Устами Гоголя оплакивала Пушкина Россия.
…Жизнь продолжалась. Жизнь без Пушкина. Все более открыто, с возмущением говорили в обществе — Пушкин не волею слепого случая погиб, его убили. Преднамеренность виделась во всем. Когда несколько лет спустя судьбу поэта повторит Лермонтов, Вяземский запишет в записную книжку: «Это может дать повод ко многим размышлениям. Я говорю, что в нашу поэзию стреляют удачнее, чем в Луи Филиппа. Вот второй раз, что не дают промаха». Шепотом, но все настойчивее множились слухи о неблаговидной роли царя в свершившейся трагедии. Право же, царь Николай не мог найти менее удачного времени, чем та весна 1837 года, чтобы заказать Брюллову свой портрет. Дело было так. Как свидетельствует современник, «Николаю Павловичу очень хотелось, чтобы Брюллов написал с него портрет, но он долго надеялся, что Брюллов сделает ему удовольствие, и сам будет искать чести оставить потомству его изображение». Однако Брюллов этой «чести» все не искал. Однажды, гуляя в Петергофском парке, царь случайно встретил художника и сказал ему: «Карл, пиши мой портрет». Брюллов тогда сумел отговориться, «отделаться от предложенной ему работы», как пишет тот же Железнов, сославшись на то, что ни красок, ни кистей при нем нет. Несколько дней спустя в мастерскую Брюллова явился посланец царя, сообщив, что завтра император изволит прибыть на сеанс. Наутро Брюллов, расхаживая по мастерской, говорил своему ученику Горецкому: «Как вы счастливы, что не имеете нужды писать портретов с членов императорской фамилии». Император опоздал на сеанс на двадцать минут против назначенного времени. Брюллов, не задумываясь о последствиях столь неосторожного шага, бежал из мастерской, наказав Горецкому, в случае, если царь прибудет, сказать, что, дескать, он слишком наслышан о пунктуальности его величества, — Николай действительно всегда держал свои часы пятью минутами вперед, чтобы не изменить присловью «точность — вежливость королей», — почему и решил считать сеанс отложенным до другого раза… Изумленный царь только и нашелся сказать: «Какой нетерпеливый мужчина!» Больше никогда речи о портрете не было. Среди брюлловских рисунков 1837 года сохранился лишь небольшой набросок с царя, крест-накрест перечеркнутый автором.

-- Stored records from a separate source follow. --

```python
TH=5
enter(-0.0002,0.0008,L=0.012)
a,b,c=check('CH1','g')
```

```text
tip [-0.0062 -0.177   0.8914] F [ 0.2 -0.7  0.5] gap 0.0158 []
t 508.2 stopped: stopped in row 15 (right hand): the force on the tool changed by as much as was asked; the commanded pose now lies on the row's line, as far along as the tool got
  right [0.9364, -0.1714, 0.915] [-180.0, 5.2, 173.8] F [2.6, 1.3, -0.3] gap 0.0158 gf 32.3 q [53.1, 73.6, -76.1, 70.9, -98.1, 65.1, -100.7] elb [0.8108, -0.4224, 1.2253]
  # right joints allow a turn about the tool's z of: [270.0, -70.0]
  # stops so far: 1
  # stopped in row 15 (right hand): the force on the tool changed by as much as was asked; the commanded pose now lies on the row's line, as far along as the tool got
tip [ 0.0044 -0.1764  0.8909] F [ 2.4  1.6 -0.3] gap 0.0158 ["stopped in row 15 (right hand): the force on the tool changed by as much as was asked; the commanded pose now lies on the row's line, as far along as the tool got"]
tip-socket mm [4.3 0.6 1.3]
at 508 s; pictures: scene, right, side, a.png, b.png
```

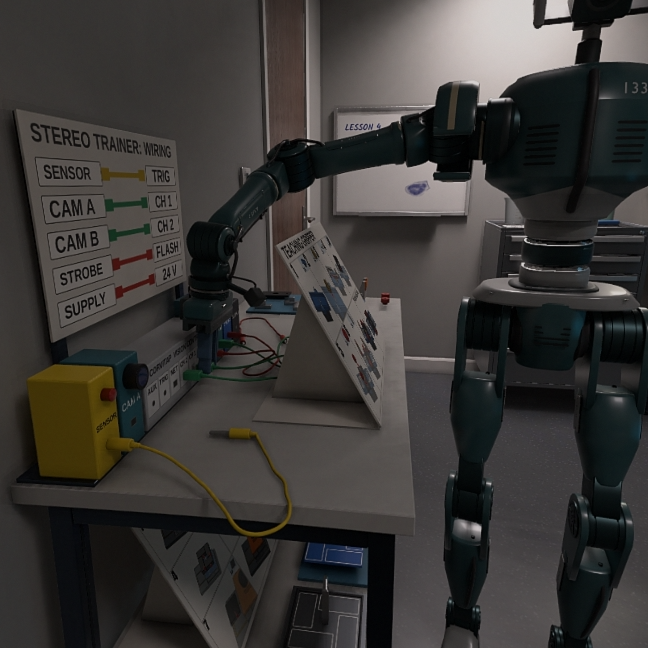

Что это было? Простой каприз? Едва ли. Царь Николай не принадлежал к правителям, в отношениях с которыми можно было безбоязненно поддаваться минутным капризам. PI Брюллов прекрасно это знал. Было нечто гораздо большее, чем каприз, в этом упорном нежелании писать портрет главы российского государства. Это было проявлением осознанной позиции, сознательного отношения к личности царя. Очень проницательно замечает Железнов: «Ему легче было восстановить против себя государя и вынести его гнев, чем писать с него портрет». Эта черта — независимость перед лицом власть предержащих — вообще была одной из главных для поколения декабристов, поколения Пушкина. После того эпизода с портретом еще не раз проявит Брюллов свою независимость, хотя уже тогда все вокруг перепугались, переполошились, в Академии и обществе поползли слухи о том, что Брюллов впал в немилость, тайные недоброжелатели радостно потирали руки. Ходили толки и о том, что император хотел заказать Брюллову четыре картины, изображающие парады гвардейских войск, на что художник будто бы ответил: «Людей с вытянутыми носками, выпученные груди, затянутые в мундиры, фигуры, неестественно вытянутые во фронте, ей-богу, изобразить не сумею!» И царь снова впал в гнев, а приезжая в Академию, проходил мимо брюлловской мастерской, не заглядывая…
Не менее красноречива и история с портретами императрицы и великих княжен. Против царицы, обладавшей и мягкостью характера, и умом, страдавшей после 14 декабря нервным тиком, Брюллов, собственно, не был настроен враждебно и дважды пытался начать ее портрет. И ни разу не довел работу до конца. В мастерской долго пылился надетый на манекен парадный наряд императрицы — атласный сарафан, шитый золотом, и повойник с покрывалом, пока царь, зайдя как-то в мастерскую в отсутствие хозяина, не приказал все отвезти обратно во дворец, до крайности рассерженный небрежным обращением с царским платьем. Брюллов, вернувшись домой, разрезал на кусочки подмалеванный холст, и, вздохнув с облегчением, счел себя свободным от высочайшего заказа.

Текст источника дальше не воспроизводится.